4.21.2005

R : O : T : F

CK N' R ND
The manuscript is not short, and there are many interruptions which I won't reproduce further. Torment of another kind is on the menu for today. But first a timely clarification: The action of ROTF is vaguely set in the seventeenth century; thus far, the "1642" of the captive's testament is the only year to be given in numbers. In other words, we don't know how long ago 1642 was for Adeline. It's a neat effect, causing the novel's primary plane of action to float dreamily (i.e. ahistorically) vis-a-vis the fixed date of the manuscript. It also reinforces my feelings that Joaquin Phoenix was born to play the role of the Marquis. For most of the movie he'd need to look about Martin Landau's age, but when the make-up comes off for the flashback sequences? Shot like Caravaggio paintings? I smell Oscar, people!

All kidding aside, Joaquin is my generation's finest screen actor and deserves our mad love and support. But it's Michel Foucault I wanted to talk about, or rather let him do the talking, starting with what he says about the mise en abime of the endlessly prolonged manuscript: "I wonder if it is not possible to construct or, at the very least, to outline from a distance an ontology of literature beginning from these phenomena of self-representation in language; such figures, which seemingly belong to the level of guile or entertainment, conceal--that is, betray--the relationship that language establishes with death, which is the limit to which language addresses itself and against which it is poised." Here it's "The Secret Miracle" by Jorge Luis Borges that Foucault has in mind, but it might as well be the captive's manuscript in ROTF he means when he traces the "prisoner's purpose in endlessly writing" to an aftereffect of language itself, and a symptom of its defining struggle against death. Because you know what Foucault says: "Writing so as not to die, as Blanchot said, or perhaps even speaking so as not to die is a task undoubtedly as old as the word."

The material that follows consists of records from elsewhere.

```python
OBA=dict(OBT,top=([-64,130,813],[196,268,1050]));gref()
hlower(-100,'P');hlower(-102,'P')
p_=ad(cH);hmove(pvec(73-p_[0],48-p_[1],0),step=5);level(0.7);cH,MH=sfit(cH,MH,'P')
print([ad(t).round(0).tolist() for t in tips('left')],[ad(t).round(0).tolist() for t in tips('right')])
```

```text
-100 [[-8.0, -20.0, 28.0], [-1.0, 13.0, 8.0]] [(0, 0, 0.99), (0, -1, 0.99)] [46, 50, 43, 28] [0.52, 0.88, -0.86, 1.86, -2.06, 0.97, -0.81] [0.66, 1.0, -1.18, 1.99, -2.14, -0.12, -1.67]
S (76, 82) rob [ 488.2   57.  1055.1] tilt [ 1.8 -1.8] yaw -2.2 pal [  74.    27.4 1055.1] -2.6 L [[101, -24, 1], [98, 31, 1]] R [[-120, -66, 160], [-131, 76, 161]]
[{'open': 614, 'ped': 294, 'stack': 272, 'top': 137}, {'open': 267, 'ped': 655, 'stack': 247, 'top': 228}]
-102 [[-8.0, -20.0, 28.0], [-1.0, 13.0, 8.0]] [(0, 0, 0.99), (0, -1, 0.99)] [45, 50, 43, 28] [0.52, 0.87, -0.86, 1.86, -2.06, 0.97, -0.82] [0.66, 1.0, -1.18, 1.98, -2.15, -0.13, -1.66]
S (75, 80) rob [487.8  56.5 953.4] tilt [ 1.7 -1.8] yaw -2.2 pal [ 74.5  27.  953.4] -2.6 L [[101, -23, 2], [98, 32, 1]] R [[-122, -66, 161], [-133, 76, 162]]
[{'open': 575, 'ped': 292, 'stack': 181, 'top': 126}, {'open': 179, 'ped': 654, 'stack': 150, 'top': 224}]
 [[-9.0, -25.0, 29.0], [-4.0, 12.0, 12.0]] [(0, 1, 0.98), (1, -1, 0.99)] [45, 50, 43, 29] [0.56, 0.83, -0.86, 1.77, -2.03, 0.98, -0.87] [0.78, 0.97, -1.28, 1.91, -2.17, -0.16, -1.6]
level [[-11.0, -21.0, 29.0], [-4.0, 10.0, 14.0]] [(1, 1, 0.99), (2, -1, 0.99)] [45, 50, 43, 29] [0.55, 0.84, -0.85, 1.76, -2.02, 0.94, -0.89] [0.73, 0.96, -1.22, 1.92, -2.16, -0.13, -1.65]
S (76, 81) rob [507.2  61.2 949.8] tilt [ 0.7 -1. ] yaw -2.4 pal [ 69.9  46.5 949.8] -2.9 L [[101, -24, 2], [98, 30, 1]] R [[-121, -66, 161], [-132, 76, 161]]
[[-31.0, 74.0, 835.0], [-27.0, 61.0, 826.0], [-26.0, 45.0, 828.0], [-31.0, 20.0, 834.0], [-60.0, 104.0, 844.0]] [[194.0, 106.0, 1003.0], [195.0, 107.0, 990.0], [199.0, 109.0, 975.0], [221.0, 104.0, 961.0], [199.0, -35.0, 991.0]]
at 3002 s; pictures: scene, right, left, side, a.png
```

Burroughs had it wrong, it seems. Language is no virus, but a mongoose. All Foucault quotes are from "Language to Infinity" as it appears in Language, Counter-Memory, Practice (Cornell, 1977), ed. & tr. by Donald F. Bouchard (no relation) and Sherry Simon. All rebellion against death is by definition erotic, and ten times sexier than the undulating cobra which is the mongoose's favorite meal.